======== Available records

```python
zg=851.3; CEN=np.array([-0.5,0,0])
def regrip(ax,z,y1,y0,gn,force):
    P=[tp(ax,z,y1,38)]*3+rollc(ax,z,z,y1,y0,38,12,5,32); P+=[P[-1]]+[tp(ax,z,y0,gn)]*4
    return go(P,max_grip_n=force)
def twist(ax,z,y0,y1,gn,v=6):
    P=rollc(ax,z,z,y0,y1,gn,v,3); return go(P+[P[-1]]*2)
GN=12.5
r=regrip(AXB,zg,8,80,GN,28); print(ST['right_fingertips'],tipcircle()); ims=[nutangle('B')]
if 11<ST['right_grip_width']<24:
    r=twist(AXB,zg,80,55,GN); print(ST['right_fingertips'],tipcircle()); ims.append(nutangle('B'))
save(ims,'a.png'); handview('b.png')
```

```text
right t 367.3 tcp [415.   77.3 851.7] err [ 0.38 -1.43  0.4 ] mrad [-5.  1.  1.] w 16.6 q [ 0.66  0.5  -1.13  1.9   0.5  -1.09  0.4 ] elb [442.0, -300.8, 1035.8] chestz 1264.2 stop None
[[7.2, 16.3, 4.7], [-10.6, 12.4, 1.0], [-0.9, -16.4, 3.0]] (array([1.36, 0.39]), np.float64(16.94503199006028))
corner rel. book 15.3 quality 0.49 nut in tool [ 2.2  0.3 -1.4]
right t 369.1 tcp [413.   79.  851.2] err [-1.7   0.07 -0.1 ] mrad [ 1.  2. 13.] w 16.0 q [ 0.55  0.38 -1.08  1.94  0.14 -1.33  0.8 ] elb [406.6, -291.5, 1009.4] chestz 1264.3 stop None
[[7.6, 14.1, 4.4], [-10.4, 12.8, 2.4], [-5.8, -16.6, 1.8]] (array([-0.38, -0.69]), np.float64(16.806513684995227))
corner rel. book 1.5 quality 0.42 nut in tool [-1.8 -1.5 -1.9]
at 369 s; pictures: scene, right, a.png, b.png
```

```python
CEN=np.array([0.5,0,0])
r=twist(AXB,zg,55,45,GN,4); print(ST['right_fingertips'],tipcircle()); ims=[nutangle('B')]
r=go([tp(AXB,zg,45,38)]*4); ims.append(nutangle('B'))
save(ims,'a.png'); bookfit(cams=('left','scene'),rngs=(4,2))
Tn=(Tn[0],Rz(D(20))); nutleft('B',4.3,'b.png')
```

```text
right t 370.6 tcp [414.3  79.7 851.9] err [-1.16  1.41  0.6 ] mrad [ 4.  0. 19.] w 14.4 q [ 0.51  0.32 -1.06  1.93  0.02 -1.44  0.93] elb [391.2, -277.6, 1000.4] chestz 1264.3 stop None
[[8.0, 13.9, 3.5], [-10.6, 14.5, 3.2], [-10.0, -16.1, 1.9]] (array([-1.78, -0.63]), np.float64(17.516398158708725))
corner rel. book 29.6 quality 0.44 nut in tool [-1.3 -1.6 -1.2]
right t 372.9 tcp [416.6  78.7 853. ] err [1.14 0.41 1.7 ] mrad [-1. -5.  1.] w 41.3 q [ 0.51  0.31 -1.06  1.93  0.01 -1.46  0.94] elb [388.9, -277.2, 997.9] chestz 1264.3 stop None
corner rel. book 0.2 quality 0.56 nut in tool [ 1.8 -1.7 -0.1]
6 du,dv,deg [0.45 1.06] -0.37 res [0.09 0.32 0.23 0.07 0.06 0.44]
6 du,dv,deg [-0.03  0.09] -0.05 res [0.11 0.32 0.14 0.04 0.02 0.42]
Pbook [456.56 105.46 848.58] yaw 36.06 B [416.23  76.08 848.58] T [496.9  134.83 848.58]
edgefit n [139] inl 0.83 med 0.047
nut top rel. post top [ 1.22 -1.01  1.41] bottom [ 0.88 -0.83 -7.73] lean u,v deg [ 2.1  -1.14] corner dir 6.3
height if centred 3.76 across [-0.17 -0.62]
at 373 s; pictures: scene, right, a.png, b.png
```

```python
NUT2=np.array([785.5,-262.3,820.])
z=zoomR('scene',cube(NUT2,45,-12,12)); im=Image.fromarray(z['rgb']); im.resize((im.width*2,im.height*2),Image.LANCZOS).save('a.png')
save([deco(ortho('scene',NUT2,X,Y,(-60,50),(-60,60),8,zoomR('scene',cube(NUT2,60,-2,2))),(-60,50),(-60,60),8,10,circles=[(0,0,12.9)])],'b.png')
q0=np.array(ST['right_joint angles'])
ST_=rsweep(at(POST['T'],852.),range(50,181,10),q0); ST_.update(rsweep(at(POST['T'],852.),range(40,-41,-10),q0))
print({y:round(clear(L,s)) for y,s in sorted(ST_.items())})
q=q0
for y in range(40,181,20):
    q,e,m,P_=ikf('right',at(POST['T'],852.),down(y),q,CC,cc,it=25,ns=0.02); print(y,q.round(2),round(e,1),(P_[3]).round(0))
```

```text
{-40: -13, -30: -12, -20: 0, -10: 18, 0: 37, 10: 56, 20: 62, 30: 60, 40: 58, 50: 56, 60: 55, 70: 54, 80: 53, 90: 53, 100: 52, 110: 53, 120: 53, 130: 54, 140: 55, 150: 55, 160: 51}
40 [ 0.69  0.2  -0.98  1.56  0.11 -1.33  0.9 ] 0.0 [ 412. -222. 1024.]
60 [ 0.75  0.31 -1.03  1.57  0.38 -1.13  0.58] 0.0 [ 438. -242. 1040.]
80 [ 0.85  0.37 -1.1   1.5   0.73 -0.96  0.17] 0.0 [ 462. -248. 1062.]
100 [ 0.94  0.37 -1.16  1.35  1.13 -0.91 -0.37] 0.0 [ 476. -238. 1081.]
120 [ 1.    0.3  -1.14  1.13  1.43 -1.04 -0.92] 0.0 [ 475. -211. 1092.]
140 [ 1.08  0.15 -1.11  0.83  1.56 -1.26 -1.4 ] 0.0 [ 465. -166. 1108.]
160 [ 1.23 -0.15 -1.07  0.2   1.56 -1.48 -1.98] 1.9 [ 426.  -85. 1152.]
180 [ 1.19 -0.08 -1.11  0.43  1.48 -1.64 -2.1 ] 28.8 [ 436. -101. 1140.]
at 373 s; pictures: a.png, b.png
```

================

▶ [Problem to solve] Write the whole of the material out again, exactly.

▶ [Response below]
```python
zg=851.3; CEN=np.array([-0.5,0,0])
def regrip(ax,z,y1,y0,gn,force):
    P=[tp(ax,z,y1,38)]*3+rollc(ax,z,z,y1,y0,38,12,5,32); P+=[P[-1]]+[tp(ax,z,y0,gn)]*4
    return go(P,max_grip_n=force)
def twist(ax,z,y0,y1,gn,v=6):
    P=rollc(ax,z,z,y0,y1,gn,v,3); return go(P+[P[-1]]*2)
GN=12.5
r=regrip(AXB,zg,8,80,GN,28); print(ST['right_fingertips'],tipcircle()); ims=[nutangle('B')]
if 11<ST['right_grip_width']<24:
    r=twist(AXB,zg,80,55,GN); print(ST['right_fingertips'],tipcircle()); ims.append(nutangle('B'))
save(ims,'a.png'); handview('b.png')
```

```text
right t 367.3 tcp [415.   77.3 851.7] err [ 0.38 -1.43  0.4 ] mrad [-5.  1.  1.] w 16.6 q [ 0.66  0.5  -1.13  1.9   0.5  -1.09  0.4 ] elb [442.0, -300.8, 1035.8] chestz 1264.2 stop None
[[7.2, 16.3, 4.7], [-10.6, 12.4, 1.0], [-0.9, -16.4, 3.0]] (array([1.36, 0.39]), np.float64(16.94503199006028))
corner rel. book 15.3 quality 0.49 nut in tool [ 2.2  0.3 -1.4]
right t 369.1 tcp [413.   79.  851.2] err [-1.7   0.07 -0.1 ] mrad [ 1.  2. 13.] w 16.0 q [ 0.55  0.38 -1.08  1.94  0.14 -1.33  0.8 ] elb [406.6, -291.5, 1009.4] chestz 1264.3 stop None
[[7.6, 14.1, 4.4], [-10.4, 12.8, 2.4], [-5.8, -16.6, 1.8]] (array([-0.38, -0.69]), np.float64(16.806513684995227))
corner rel. book 1.5 quality 0.42 nut in tool [-1.8 -1.5 -1.9]
at 369 s; pictures: scene, right, a.png, b.png
```

```python
CEN=np.array([0.5,0,0])
r=twist(AXB,zg,55,45,GN,4); print(ST['right_fingertips'],tipcircle()); ims=[nutangle('B')]
r=go([tp(AXB,zg,45,38)]*4); ims.append(nutangle('B'))
save(ims,'a.png'); bookfit(cams=('left','scene'),rngs=(4,2))
Tn=(Tn[0],Rz(D(20))); nutleft('B',4.3,'b.png')
```

```text
right t 370.6 tcp [414.3  79.7 851.9] err [-1.16  1.41  0.6 ] mrad [ 4.  0. 19.] w 14.4 q [ 0.51  0.32 -1.06  1.93  0.02 -1.44  0.93] elb [391.2, -277.6, 1000.4] chestz 1264.3 stop None
[[8.0, 13.9, 3.5], [-10.6, 14.5, 3.2], [-10.0, -16.1, 1.9]] (array([-1.78, -0.63]), np.float64(17.516398158708725))
corner rel. book 29.6 quality 0.44 nut in tool [-1.3 -1.6 -1.2]
right t 372.9 tcp [416.6  78.7 853. ] err [1.14 0.41 1.7 ] mrad [-1. -5.  1.] w 41.3 q [ 0.51  0.31 -1.06  1.93  0.01 -1.46  0.94] elb [388.9, -277.2, 997.9] chestz 1264.3 stop None
corner rel. book 0.2 quality 0.56 nut in tool [ 1.8 -1.7 -0.1]
6 du,dv,deg [0.45 1.06] -0.37 res [0.09 0.32 0.23 0.07 0.06 0.44]
6 du,dv,deg [-0.03  0.09] -0.05 res [0.11 0.32 0.14 0.04 0.02 0.42]
Pbook [456.56 105.46 848.58] yaw 36.06 B [416.23  76.08 848.58] T [496.9  134.83 848.58]
edgefit n [139] inl 0.83 med 0.047
nut top rel. post top [ 1.22 -1.01  1.41] bottom [ 0.88 -0.83 -7.73] lean u,v deg [ 2.1  -1.14] corner dir 6.3
height if centred 3.76 across [-0.17 -0.62]
at 373 s; pictures: scene, right, a.png, b.png
```

```python
NUT2=np.array([785.5,-262.3,820.])
z=zoomR('scene',cube(NUT2,45,-12,12)); im=Image.fromarray(z['rgb']); im.resize((im.width*2,im.height*2),Image.LANCZOS).save('a.png')
save([deco(ortho('scene',NUT2,X,Y,(-60,50),(-60,60),8,zoomR('scene',cube(NUT2,60,-2,2))),(-60,50),(-60,60),8,10,circles=[(0,0,12.9)])],'b.png')
q0=np.array(ST['right_joint angles'])
ST_=rsweep(at(POST['T'],852.),range(50,181,10),q0); ST_.update(rsweep(at(POST['T'],852.),range(40,-41,-10),q0))
print({y:round(clear(L,s)) for y,s in sorted(ST_.items())})
q=q0
for y in range(40,181,20):
    q,e,m,P_=ikf('right',at(POST['T'],852.),down(y),q,CC,cc,it=25,ns=0.02); print(y,q.round(2),round(e,1),(P_[3]).round(0))
```

```text
{-40: -13, -30: -12, -20: 0, -10: 18, 0: 37, 10: 56, 20: 62, 30: 60, 40: 58, 50: 56, 60: 55, 70: 54, 80: 53, 90: 53, 100: 52, 110: 53, 120: 53, 130: 54, 140: 55, 150: 55, 160: 51}
40 [ 0.69  0.2  -0.98  1.56  0.11 -1.33  0.9 ] 0.0 [ 412. -222. 1024.]
60 [ 0.75  0.31 -1.03  1.57  0.38 -1.13  0.58] 0.0 [ 438. -242. 1040.]
80 [ 0.85  0.37 -1.1   1.5   0.73 -0.96  0.17] 0.0 [ 462. -248. 1062.]
100 [ 0.94  0.37 -1.16  1.35  1.13 -0.91 -0.37] 0.0 [ 476. -238. 1081.]
120 [ 1.    0.3  -1.14  1.13  1.43 -1.04 -0.92] 0.0 [ 475. -211. 1092.]
140 [ 1.08  0.15 -1.11  0.83  1.56 -1.26 -1.4 ] 0.0 [ 465. -166. 1108.]
160 [ 1.23 -0.15 -1.07  0.2   1.56 -1.48 -1.98] 1.9 [ 426.  -85. 1152.]
180 [ 1.19 -0.08 -1.11  0.43  1.48 -1.64 -2.1 ] 28.8 [ 436. -101. 1140.]
at 373 s; pictures: a.png, b.png
```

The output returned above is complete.